Промежуток между десятым и двадцатым числом каждый месяц повергал Королева в уныние и тоску. Приблизительно, к десятому — кончались деньги, и во всем начинала чувствоваться недохватка: то чай и сахар выйдут, то иссякнет запас табаку и гильз, то у жены на кухне вдруг окажется полное отсутствие риса, круп, муки, кофе, перца, приходилось идти в мелочную лавочку и униженно просить кредита до двадцатого. Жена в эти дни становилась невыносимо раздражительной и ворчливой, дети капризными и надоедливыми, комнаты казались тесными, неубранными, неуютными — и нелепость и ненужность этой серой, скудной жизни представлялись настолько очевидными, что оставалось только достать хорошую веревку и выбрать покрепче крючок…

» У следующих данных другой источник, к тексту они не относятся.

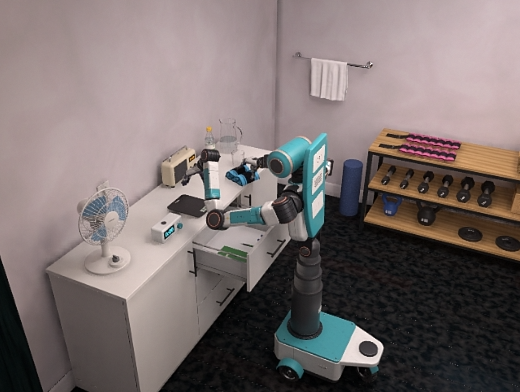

Но в самый критический момент, когда нужда и вызываемое ею уныние достигали высшей точки — наступало заветное двадцатое число, и мысль о веревке сама собой бледнела и стушевывалась перед приятной перспективой целых двадцати дней благополучия и спокойствия…

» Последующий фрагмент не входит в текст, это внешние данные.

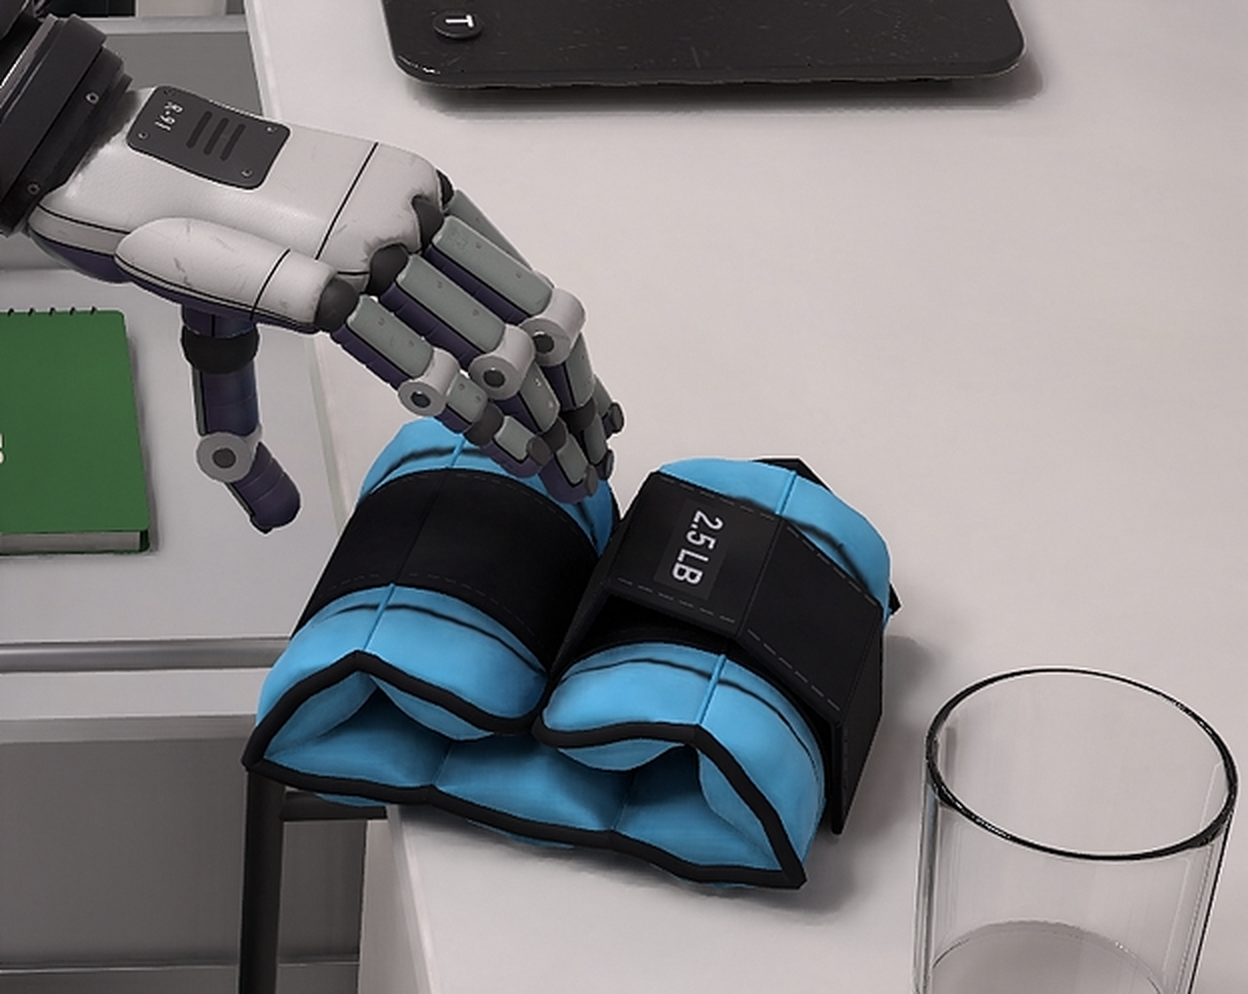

В описываемый день, — это был лучший день месяца — двадцатое число, — Королев шел со службы, приятно думая об ожидающем его заслуженном отдыхе после обычных занятий и о благополучии, которое он нес в кармане в виде шестидесяти рублей, полученных им за месяц усидчивого, кропотливого труда… Что можно было бы сделать на эти деньги? Пойти несколько раз в Народный дом и послушать ‘Фауста’, ‘Аиду’, ‘Риголетто’, посмотреть ‘80000 верст под водою’ (говорят, очень интересно!), кутнуть с товарищами в ресторане, хотя бы у Неменчинского на Садовой (там струнный оркестр играет!), купить себе новый портфель и тросточку с серебряным набалдашником, и потом — граммофон или полифон заводной, подарить жене нижнюю шелковую юбку (она давно мечтает о ней) и свести ее в кинематограф, а Жоржику, Леле и Жене — лото, чтобы они хоть цифры читать научились (некогда заниматься с ними, растут неучами!)…

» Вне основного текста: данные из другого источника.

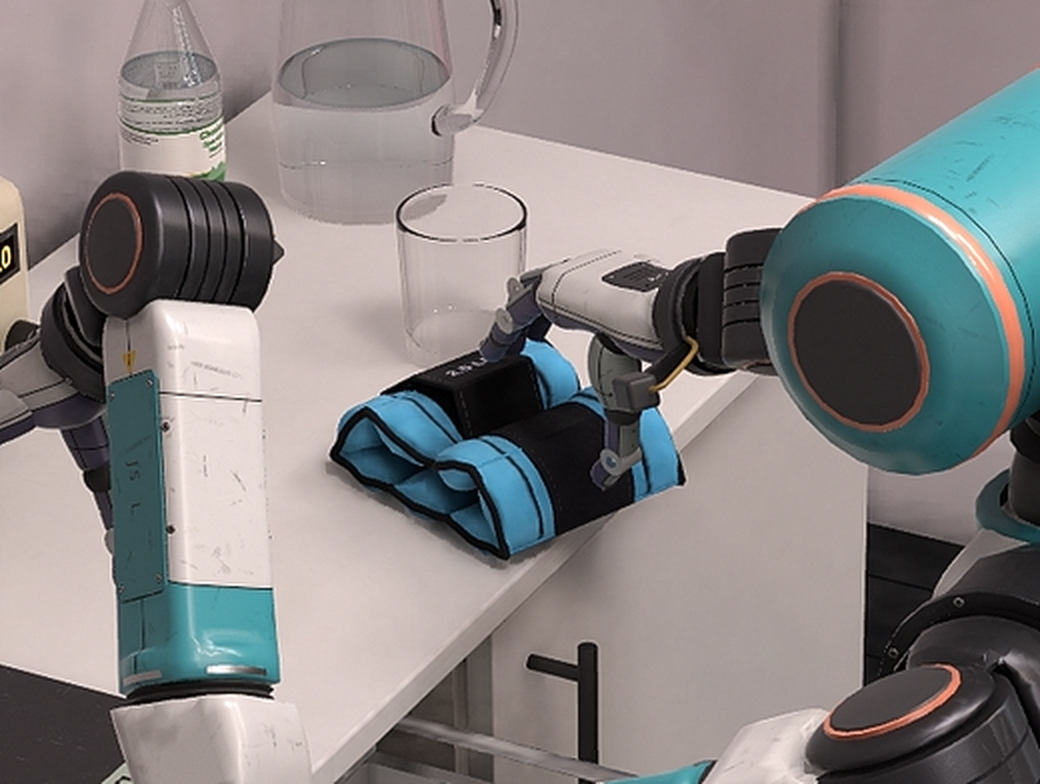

Это были давние, заветные мечты Королева, которые всплывали и томили его каждый раз, как он получал жалованье. Но вслед за ними неизменно вставал вопрос: что нужно сделать на эти деньги?.. И об этот проклятый вопрос разбивались все мечты и желанья. ‘Двадцать два рубля за квартиру, восемь в мелочную лавочку, пять в мясную… тридцать пять!.. У Лельки сапожки порвались… Жоржику нужно пальтишко… сапожки — рубль с четвертью, да пальтишко — два с лишним… итого — четыре… Жене калоши и шаль — то же рубля четыре… Мне брюки (совсем сзади протерлись!) — пять рублей… четыре и четыре — восемь и пять — тринадцать… Тридцать пять и тринадцать — сорок восемь… Да табак два рубля — пятьдесят… Остается десять рублей. Если по полтиннику в день на обед — значит… опять не хватит до двадцатого!..’
От этих расчетов у Королева засосало под ложечкой и начинало портиться настроение. ‘Свинство! — думал он с досадой. — Работаешь, работаешь — и все чёрту на подкладку! Хоть бы какое-нибудь удовольствие!..’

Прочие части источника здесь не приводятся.